Julie rushed over to me, grabbing my arm like a little girl, and I slowly shook my head at the intense meanness of it all. Shayna was shouting and Kiyoko was crying and almost everyone else who’d been watching now loitered on the outskirts by a cluster of tall pines, gossiping.
I narrowed my eyes at the scuba guy, who was pulling off his hood. Skin like mocha cappuccino, eyes like dark chocolate, and more ringlets than even I had. Mega-cute.
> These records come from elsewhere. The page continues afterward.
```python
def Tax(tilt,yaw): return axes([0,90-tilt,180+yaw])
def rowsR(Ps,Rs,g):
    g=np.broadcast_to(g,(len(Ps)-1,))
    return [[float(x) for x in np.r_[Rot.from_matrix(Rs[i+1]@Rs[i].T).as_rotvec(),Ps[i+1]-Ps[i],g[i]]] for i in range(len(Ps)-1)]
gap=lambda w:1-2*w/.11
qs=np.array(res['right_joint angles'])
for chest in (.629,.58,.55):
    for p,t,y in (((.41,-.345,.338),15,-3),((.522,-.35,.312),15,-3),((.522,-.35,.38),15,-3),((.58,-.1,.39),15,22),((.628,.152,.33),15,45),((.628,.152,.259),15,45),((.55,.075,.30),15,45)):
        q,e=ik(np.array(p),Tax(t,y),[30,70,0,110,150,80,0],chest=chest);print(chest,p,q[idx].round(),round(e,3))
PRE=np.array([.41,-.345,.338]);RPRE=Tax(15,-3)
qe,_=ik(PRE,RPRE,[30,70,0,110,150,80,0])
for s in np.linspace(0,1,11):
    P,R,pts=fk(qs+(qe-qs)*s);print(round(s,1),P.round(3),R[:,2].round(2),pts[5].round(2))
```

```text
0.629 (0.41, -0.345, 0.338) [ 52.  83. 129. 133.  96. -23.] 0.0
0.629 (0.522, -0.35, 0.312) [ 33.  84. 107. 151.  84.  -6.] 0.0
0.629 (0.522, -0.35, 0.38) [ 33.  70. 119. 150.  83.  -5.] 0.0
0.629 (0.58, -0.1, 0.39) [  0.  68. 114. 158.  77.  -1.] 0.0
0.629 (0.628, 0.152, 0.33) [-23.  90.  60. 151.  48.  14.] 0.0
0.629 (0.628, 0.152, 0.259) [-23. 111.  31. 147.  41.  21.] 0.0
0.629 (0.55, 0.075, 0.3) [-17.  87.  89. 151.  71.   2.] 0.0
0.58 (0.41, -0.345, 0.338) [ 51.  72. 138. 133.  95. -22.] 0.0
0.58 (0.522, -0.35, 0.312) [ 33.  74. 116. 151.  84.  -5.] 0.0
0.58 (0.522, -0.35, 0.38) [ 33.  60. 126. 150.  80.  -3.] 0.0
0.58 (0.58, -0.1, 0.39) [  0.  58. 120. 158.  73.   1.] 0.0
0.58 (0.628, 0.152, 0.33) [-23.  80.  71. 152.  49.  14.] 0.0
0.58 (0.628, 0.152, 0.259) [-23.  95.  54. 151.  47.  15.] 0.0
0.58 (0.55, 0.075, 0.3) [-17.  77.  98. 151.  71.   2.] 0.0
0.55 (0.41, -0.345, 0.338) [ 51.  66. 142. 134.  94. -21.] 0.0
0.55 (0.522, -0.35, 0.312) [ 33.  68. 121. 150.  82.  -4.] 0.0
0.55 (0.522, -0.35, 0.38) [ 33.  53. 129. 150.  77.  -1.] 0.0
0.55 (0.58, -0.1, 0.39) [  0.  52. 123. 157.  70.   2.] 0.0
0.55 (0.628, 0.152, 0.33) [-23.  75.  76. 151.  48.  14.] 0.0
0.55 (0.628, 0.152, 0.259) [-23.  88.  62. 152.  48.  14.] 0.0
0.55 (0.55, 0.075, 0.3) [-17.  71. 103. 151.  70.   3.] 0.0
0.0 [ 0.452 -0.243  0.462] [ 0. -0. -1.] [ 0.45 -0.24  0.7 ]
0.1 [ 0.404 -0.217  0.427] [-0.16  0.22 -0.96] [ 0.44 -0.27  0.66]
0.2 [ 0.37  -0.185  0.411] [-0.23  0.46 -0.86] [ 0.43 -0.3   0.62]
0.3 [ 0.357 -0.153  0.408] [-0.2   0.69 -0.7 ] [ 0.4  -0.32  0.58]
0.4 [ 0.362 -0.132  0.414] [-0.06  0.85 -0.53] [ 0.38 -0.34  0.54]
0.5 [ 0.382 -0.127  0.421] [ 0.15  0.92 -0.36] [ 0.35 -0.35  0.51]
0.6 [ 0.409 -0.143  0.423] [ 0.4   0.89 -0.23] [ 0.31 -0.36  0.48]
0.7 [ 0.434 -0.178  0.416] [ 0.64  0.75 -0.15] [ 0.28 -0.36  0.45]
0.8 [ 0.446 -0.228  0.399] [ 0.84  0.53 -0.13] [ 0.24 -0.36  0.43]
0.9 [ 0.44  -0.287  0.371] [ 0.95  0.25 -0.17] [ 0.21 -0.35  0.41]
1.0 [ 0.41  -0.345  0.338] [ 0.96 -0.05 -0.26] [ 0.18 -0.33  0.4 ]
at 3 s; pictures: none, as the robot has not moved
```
“Hey,” he said, looking through me, “this wasn’t the way you said, Mandy.”
Mandy swirled around me and walked toward him, stopping short at the water’s edge. She was laughing so hard she couldn’t talk.

Hey
,” he said again, unhooking the tether around his waist and tossing it behind himself as he sloshed through the water toward her. He was wearing swim fins. “This is not cool.”
She kept laughing, and a wild, crazed impulse came over me to push her in the lake. As if Julie sensed what I was thinking, she tightened her grip on my arm.
Shayna stomped over to Mandy and held out her hand. “Give me your cell phone. Give it to me or I’ll tell Dr. Ehrlenbach.”
“Hey,” Mandy said, wiping tears of laughter from her pale pink cheeks. “I didn’t really send it to Lakewood. How could I? I don’t have any reception.”
“You lied to Kiyoko,” Shayna said. “You said all she had to do was go under the water. You didn’t say anything about skinny-dipping or guys!”